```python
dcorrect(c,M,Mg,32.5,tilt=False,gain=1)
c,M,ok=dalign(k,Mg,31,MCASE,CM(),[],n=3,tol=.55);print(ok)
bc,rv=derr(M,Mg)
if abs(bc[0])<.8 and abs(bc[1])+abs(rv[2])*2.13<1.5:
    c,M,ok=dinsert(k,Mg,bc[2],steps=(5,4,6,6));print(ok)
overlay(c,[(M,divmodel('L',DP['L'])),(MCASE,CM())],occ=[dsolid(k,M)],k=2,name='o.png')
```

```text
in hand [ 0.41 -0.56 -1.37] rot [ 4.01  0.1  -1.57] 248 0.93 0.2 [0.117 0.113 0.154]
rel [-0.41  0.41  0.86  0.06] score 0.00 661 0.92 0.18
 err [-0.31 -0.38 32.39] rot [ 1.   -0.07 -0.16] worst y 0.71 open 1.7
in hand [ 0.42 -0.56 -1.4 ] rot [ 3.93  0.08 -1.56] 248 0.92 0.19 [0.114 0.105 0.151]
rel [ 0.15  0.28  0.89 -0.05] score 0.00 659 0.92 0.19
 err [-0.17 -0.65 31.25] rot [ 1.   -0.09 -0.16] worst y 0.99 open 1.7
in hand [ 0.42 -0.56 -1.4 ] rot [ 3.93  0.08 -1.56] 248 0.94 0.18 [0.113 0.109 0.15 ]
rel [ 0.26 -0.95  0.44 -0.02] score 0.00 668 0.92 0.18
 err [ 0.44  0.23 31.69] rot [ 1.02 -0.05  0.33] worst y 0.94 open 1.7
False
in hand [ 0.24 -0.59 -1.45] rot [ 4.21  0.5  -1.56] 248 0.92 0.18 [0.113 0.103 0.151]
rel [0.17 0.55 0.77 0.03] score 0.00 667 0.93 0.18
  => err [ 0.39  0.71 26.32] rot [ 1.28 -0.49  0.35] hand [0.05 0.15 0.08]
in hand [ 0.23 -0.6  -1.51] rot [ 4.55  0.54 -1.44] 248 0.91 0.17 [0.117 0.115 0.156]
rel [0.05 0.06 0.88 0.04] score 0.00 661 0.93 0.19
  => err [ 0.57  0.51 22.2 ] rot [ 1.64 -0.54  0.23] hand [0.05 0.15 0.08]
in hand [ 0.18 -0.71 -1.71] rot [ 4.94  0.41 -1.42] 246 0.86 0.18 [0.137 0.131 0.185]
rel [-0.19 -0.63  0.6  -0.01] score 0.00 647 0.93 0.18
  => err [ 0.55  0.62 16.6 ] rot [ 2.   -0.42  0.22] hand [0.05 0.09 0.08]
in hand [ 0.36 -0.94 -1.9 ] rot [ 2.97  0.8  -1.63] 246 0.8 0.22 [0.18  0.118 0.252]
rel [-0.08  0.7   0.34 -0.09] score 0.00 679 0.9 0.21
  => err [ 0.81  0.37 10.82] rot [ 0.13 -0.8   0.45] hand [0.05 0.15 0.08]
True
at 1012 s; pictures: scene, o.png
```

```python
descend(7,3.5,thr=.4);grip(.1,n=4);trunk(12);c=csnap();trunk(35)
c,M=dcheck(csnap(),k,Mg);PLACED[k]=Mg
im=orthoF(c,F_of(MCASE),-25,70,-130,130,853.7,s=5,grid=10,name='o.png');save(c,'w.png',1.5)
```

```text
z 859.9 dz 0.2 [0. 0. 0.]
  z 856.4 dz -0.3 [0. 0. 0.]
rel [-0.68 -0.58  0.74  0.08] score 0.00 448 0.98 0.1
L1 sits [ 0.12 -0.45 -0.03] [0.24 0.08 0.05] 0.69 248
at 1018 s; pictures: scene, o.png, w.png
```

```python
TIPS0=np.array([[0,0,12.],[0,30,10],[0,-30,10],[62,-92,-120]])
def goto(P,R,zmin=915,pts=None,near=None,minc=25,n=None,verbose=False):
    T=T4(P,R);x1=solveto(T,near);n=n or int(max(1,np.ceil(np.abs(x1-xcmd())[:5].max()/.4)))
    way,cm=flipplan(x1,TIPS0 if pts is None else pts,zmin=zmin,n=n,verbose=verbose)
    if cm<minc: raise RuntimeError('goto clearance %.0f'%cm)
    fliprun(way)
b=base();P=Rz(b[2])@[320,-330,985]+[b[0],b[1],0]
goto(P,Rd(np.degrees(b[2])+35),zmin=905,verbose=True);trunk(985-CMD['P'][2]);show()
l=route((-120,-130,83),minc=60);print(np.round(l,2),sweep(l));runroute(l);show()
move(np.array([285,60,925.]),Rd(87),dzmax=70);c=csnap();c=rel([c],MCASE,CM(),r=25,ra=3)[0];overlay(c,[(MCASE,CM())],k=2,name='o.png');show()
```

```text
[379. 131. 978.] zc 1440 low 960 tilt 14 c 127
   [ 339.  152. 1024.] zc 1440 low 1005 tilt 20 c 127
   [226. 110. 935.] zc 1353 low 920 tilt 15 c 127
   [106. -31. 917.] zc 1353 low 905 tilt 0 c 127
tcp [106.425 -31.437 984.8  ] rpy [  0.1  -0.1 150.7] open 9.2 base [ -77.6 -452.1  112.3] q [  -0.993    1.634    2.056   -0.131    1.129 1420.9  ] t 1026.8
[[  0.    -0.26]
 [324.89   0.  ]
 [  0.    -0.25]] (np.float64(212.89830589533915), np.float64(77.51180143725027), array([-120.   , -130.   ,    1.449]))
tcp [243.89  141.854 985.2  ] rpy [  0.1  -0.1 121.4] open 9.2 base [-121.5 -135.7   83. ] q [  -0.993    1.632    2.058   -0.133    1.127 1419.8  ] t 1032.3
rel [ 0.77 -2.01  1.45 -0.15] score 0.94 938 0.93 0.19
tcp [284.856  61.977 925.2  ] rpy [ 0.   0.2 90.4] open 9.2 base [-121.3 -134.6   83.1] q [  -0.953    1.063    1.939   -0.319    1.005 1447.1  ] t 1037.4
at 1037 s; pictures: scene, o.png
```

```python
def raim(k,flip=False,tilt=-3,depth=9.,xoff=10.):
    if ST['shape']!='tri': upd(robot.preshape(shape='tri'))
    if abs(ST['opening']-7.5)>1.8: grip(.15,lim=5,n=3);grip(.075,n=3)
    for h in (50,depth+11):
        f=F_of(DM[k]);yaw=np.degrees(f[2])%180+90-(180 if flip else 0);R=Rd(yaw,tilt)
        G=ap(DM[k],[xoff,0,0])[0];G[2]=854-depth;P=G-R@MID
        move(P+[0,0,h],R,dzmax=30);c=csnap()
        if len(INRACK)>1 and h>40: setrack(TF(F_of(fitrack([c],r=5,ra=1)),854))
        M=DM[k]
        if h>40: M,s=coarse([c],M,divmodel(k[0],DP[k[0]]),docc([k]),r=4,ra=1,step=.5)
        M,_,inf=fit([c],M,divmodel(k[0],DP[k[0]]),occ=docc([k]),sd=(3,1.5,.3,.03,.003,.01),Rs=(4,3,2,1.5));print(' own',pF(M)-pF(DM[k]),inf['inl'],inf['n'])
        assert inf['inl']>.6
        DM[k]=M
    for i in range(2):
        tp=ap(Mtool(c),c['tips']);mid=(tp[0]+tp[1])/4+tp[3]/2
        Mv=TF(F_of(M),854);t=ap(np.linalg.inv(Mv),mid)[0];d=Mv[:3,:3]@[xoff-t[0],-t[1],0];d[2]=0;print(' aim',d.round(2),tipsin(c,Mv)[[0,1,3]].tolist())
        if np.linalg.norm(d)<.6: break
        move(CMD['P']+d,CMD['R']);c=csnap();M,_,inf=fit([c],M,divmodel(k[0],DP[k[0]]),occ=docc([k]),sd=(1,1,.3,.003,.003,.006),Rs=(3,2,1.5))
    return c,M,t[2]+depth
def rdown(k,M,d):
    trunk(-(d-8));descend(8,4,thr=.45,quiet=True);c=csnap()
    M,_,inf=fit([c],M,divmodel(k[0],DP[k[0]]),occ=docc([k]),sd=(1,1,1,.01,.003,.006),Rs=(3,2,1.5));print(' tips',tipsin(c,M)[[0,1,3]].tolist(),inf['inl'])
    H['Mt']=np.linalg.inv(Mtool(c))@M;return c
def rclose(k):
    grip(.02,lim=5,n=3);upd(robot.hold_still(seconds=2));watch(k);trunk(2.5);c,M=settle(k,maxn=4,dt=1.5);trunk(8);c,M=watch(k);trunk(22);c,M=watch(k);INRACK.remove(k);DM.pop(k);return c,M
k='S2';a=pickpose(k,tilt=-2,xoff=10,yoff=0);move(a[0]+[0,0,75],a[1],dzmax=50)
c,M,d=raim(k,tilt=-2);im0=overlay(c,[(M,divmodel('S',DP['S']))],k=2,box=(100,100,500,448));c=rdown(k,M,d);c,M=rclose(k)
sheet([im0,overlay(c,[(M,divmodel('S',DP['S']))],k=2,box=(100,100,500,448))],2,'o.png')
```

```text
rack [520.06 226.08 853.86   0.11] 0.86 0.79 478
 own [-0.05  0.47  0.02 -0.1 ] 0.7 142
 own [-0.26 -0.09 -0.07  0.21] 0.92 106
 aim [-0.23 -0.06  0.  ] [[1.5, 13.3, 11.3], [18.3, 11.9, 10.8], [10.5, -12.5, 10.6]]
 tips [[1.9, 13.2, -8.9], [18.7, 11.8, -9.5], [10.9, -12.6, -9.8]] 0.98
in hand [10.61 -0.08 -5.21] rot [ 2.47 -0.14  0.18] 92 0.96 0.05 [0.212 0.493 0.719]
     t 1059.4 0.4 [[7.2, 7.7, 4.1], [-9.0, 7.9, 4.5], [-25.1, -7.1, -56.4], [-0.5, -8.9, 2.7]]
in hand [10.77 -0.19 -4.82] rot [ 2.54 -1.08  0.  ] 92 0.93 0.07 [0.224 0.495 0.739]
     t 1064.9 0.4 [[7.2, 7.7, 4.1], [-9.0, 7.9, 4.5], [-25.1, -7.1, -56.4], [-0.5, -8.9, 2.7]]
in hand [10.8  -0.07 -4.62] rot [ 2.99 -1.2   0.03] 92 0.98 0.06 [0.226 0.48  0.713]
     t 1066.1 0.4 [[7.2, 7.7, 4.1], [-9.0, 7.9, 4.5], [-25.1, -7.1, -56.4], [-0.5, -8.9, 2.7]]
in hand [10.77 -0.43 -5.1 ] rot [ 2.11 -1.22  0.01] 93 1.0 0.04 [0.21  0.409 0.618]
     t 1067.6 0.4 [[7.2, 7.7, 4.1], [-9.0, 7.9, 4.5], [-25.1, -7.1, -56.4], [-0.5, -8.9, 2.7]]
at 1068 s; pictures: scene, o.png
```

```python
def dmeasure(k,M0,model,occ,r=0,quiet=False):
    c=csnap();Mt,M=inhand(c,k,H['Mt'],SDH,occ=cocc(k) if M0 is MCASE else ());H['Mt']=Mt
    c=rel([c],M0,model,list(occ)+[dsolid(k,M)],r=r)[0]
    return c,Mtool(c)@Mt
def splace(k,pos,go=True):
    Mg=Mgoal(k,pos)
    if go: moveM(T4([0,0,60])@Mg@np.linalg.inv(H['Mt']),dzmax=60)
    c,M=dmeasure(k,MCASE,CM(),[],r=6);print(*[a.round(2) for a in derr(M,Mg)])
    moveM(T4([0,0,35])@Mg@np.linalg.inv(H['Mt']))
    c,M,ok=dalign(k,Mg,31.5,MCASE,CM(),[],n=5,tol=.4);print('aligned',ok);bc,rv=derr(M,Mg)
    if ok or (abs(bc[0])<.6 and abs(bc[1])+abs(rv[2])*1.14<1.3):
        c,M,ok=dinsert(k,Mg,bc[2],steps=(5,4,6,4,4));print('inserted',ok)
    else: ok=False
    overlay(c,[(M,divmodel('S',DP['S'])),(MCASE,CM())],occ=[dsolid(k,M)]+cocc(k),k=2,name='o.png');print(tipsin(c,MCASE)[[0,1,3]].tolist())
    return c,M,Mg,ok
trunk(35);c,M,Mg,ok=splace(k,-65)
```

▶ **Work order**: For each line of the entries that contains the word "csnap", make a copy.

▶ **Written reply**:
descend(7,3.5,thr=.4);grip(.1,n=4);trunk(12);c=csnap();trunk(35)
c,M=dcheck(csnap(),k,Mg);PLACED[k]=Mg
move(np.array([285,60,925.]),Rd(87),dzmax=70);c=csnap();c=rel([c],MCASE,CM(),r=25,ra=3)[0];overlay(c,[(MCASE,CM())],k=2,name='o.png');show()
        move(P+[0,0,h],R,dzmax=30);c=csnap()
        move(CMD['P']+d,CMD['R']);c=csnap();M,_,inf=fit([c],M,divmodel(k[0],DP[k[0]]),occ=docc([k]),sd=(1,1,.3,.003,.003,.006),Rs=(3,2,1.5))
    trunk(-(d-8));descend(8,4,thr=.45,quiet=True);c=csnap()
    c=csnap();Mt,M=inhand(c,k,H['Mt'],SDH,occ=cocc(k) if M0 is MCASE else ());H['Mt']=Mt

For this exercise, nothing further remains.